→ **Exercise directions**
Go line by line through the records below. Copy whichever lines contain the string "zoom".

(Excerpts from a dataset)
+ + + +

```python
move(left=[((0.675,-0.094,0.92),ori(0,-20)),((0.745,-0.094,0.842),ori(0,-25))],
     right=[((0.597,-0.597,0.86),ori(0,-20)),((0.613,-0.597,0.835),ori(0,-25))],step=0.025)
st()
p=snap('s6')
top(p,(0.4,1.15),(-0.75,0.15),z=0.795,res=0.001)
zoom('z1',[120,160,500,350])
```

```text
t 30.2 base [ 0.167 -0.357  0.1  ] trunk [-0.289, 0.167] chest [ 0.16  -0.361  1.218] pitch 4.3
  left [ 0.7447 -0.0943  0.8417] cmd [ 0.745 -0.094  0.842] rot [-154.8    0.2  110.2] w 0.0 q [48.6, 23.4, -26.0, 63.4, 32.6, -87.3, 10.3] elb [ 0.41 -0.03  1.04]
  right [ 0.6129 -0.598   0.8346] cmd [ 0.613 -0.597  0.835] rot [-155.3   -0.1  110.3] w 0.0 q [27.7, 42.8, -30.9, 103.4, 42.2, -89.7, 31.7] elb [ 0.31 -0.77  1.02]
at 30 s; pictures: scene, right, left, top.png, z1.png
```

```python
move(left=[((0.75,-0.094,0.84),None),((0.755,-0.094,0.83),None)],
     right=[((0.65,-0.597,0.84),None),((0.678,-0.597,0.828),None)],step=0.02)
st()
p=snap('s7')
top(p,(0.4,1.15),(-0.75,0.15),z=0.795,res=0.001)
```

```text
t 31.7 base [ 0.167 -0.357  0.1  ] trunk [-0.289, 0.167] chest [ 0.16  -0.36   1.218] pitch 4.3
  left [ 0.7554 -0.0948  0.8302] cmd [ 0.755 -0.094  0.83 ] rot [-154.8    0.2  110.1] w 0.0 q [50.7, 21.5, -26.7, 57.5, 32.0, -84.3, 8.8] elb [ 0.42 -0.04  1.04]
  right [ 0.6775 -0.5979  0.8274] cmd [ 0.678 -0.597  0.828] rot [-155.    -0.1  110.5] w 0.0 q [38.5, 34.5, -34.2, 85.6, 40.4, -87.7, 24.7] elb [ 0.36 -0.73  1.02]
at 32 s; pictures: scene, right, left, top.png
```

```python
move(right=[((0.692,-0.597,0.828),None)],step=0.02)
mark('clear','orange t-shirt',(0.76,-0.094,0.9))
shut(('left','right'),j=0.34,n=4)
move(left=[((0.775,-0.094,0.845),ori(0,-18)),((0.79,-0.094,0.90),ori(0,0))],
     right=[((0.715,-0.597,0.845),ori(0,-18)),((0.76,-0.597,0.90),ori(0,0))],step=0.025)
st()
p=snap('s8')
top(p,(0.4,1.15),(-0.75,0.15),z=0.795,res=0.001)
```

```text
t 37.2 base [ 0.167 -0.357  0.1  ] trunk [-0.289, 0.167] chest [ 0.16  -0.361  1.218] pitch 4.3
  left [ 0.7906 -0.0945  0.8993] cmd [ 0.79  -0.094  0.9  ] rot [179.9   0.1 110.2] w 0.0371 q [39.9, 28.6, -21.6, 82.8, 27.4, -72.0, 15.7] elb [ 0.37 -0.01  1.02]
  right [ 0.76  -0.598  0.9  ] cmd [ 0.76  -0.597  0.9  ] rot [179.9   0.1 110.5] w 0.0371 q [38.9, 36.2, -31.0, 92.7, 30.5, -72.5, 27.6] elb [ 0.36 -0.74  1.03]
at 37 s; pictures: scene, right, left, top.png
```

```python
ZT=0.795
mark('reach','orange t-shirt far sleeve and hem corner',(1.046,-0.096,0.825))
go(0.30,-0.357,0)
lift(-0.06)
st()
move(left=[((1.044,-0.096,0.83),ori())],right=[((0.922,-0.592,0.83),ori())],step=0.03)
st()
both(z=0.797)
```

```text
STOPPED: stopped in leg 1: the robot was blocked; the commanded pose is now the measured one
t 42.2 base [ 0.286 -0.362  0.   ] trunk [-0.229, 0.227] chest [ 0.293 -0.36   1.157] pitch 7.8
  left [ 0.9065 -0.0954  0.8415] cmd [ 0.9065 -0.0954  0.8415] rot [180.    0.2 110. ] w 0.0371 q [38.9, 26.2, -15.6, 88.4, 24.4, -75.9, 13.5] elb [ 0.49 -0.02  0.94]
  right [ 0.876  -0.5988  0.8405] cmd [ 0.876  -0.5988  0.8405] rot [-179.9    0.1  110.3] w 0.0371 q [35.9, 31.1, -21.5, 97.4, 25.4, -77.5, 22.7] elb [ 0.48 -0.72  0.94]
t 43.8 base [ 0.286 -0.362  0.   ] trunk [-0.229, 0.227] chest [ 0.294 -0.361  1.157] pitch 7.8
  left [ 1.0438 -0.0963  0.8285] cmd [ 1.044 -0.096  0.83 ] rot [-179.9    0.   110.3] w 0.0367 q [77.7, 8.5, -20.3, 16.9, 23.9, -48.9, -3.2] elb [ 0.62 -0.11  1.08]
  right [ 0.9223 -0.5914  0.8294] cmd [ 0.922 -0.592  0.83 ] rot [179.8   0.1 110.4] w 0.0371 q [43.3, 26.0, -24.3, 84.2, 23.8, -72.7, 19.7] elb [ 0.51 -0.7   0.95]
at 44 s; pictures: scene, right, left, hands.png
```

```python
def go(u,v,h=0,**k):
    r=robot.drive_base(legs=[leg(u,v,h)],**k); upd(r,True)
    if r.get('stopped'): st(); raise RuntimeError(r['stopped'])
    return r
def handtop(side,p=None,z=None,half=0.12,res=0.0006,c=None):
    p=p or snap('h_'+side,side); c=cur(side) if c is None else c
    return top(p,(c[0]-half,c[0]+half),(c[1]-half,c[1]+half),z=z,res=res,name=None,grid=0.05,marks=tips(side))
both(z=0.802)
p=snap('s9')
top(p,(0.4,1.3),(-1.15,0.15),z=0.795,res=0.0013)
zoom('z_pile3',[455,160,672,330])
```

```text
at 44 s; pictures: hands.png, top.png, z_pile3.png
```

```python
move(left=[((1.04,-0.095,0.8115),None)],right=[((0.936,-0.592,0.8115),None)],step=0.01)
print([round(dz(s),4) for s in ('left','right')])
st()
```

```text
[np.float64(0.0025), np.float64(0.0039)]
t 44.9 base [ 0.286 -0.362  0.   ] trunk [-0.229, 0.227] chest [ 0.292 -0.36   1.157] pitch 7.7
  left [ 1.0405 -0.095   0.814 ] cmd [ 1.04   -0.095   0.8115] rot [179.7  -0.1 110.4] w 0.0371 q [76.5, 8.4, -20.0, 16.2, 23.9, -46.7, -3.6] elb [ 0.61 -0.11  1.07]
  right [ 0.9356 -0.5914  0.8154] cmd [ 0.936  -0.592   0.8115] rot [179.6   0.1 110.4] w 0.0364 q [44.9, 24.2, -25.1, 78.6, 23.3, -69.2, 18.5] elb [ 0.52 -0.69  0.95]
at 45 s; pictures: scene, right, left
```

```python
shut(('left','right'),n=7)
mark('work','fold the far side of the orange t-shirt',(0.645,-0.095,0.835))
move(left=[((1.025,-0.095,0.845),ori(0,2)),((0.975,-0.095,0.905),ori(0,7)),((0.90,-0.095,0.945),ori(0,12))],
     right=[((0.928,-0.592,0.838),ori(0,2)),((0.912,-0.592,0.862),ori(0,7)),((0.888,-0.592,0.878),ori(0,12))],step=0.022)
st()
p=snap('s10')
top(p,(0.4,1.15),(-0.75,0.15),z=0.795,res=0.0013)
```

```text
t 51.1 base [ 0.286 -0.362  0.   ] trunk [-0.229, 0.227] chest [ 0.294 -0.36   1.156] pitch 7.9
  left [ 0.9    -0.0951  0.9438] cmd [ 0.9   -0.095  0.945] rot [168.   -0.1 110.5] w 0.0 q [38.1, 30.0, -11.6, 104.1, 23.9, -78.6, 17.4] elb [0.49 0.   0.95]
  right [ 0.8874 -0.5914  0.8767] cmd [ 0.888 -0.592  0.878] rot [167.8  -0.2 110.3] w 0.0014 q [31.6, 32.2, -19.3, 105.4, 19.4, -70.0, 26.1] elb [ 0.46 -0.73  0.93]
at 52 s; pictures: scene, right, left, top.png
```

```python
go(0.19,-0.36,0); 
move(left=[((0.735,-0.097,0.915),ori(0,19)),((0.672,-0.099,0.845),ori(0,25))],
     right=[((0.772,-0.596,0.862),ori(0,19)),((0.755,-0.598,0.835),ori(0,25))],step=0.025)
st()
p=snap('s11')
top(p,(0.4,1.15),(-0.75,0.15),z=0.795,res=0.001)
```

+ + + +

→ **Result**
zoom('z1',[120,160,500,350])
zoom('z_pile3',[455,160,672,330])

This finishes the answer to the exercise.